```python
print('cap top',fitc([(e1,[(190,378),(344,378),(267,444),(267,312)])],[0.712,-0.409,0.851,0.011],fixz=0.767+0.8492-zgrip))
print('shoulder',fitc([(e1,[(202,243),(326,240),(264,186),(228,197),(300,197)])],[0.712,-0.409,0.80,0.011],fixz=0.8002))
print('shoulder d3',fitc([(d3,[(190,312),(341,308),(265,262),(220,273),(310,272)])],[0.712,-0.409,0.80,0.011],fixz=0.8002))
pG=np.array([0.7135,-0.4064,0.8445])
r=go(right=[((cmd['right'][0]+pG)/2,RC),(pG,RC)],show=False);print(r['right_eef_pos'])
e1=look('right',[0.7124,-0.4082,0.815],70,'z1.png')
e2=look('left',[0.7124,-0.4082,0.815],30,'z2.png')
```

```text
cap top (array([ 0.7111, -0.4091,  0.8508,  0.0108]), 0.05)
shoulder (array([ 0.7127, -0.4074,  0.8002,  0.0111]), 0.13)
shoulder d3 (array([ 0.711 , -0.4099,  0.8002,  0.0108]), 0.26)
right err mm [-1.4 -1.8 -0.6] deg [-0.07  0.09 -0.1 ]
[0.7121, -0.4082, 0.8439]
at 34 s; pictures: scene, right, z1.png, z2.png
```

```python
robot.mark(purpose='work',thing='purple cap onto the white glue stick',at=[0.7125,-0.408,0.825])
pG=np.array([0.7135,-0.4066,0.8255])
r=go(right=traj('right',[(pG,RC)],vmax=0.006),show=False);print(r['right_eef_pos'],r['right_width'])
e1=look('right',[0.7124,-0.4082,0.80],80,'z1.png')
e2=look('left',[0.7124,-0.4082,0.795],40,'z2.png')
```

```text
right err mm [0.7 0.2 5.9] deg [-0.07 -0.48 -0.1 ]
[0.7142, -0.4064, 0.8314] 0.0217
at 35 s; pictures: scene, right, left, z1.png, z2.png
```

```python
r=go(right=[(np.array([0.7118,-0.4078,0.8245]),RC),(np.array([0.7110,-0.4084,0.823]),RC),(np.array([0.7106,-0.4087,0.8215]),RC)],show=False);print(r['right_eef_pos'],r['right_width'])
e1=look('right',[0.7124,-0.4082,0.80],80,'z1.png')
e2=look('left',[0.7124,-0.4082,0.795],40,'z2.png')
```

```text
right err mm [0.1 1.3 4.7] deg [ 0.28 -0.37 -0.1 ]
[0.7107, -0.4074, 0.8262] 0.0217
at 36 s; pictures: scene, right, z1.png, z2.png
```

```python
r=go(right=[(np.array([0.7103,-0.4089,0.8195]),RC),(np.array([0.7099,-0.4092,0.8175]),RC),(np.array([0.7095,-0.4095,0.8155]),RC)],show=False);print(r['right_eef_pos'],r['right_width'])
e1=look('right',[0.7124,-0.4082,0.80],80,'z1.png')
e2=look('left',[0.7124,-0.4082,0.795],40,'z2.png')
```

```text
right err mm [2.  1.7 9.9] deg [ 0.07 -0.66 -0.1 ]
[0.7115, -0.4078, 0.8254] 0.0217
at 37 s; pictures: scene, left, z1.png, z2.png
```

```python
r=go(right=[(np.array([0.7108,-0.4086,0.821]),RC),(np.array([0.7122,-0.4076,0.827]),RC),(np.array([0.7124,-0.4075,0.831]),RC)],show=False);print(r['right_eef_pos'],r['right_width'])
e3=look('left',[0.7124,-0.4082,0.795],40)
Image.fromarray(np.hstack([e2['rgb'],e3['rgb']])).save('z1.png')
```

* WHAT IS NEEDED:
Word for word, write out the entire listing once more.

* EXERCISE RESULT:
```python
print('cap top',fitc([(e1,[(190,378),(344,378),(267,444),(267,312)])],[0.712,-0.409,0.851,0.011],fixz=0.767+0.8492-zgrip))
print('shoulder',fitc([(e1,[(202,243),(326,240),(264,186),(228,197),(300,197)])],[0.712,-0.409,0.80,0.011],fixz=0.8002))
print('shoulder d3',fitc([(d3,[(190,312),(341,308),(265,262),(220,273),(310,272)])],[0.712,-0.409,0.80,0.011],fixz=0.8002))
pG=np.array([0.7135,-0.4064,0.8445])
r=go(right=[((cmd['right'][0]+pG)/2,RC),(pG,RC)],show=False);print(r['right_eef_pos'])
e1=look('right',[0.7124,-0.4082,0.815],70,'z1.png')
e2=look('left',[0.7124,-0.4082,0.815],30,'z2.png')
```

```text
cap top (array([ 0.7111, -0.4091,  0.8508,  0.0108]), 0.05)
shoulder (array([ 0.7127, -0.4074,  0.8002,  0.0111]), 0.13)
shoulder d3 (array([ 0.711 , -0.4099,  0.8002,  0.0108]), 0.26)
right err mm [-1.4 -1.8 -0.6] deg [-0.07  0.09 -0.1 ]
[0.7121, -0.4082, 0.8439]
at 34 s; pictures: scene, right, z1.png, z2.png
```

```python
robot.mark(purpose='work',thing='purple cap onto the white glue stick',at=[0.7125,-0.408,0.825])
pG=np.array([0.7135,-0.4066,0.8255])
r=go(right=traj('right',[(pG,RC)],vmax=0.006),show=False);print(r['right_eef_pos'],r['right_width'])
e1=look('right',[0.7124,-0.4082,0.80],80,'z1.png')
e2=look('left',[0.7124,-0.4082,0.795],40,'z2.png')
```

```text
right err mm [0.7 0.2 5.9] deg [-0.07 -0.48 -0.1 ]
[0.7142, -0.4064, 0.8314] 0.0217
at 35 s; pictures: scene, right, left, z1.png, z2.png
```

```python
r=go(right=[(np.array([0.7118,-0.4078,0.8245]),RC),(np.array([0.7110,-0.4084,0.823]),RC),(np.array([0.7106,-0.4087,0.8215]),RC)],show=False);print(r['right_eef_pos'],r['right_width'])
e1=look('right',[0.7124,-0.4082,0.80],80,'z1.png')
e2=look('left',[0.7124,-0.4082,0.795],40,'z2.png')
```

```text
right err mm [0.1 1.3 4.7] deg [ 0.28 -0.37 -0.1 ]
[0.7107, -0.4074, 0.8262] 0.0217
at 36 s; pictures: scene, right, z1.png, z2.png
```

```python
r=go(right=[(np.array([0.7103,-0.4089,0.8195]),RC),(np.array([0.7099,-0.4092,0.8175]),RC),(np.array([0.7095,-0.4095,0.8155]),RC)],show=False);print(r['right_eef_pos'],r['right_width'])
e1=look('right',[0.7124,-0.4082,0.80],80,'z1.png')
e2=look('left',[0.7124,-0.4082,0.795],40,'z2.png')
```

```text
right err mm [2.  1.7 9.9] deg [ 0.07 -0.66 -0.1 ]
[0.7115, -0.4078, 0.8254] 0.0217
at 37 s; pictures: scene, left, z1.png, z2.png
```

```python
r=go(right=[(np.array([0.7108,-0.4086,0.821]),RC),(np.array([0.7122,-0.4076,0.827]),RC),(np.array([0.7124,-0.4075,0.831]),RC)],show=False);print(r['right_eef_pos'],r['right_width'])
e3=look('left',[0.7124,-0.4082,0.795],40)
Image.fromarray(np.hstack([e2['rgb'],e3['rgb']])).save('z1.png')
```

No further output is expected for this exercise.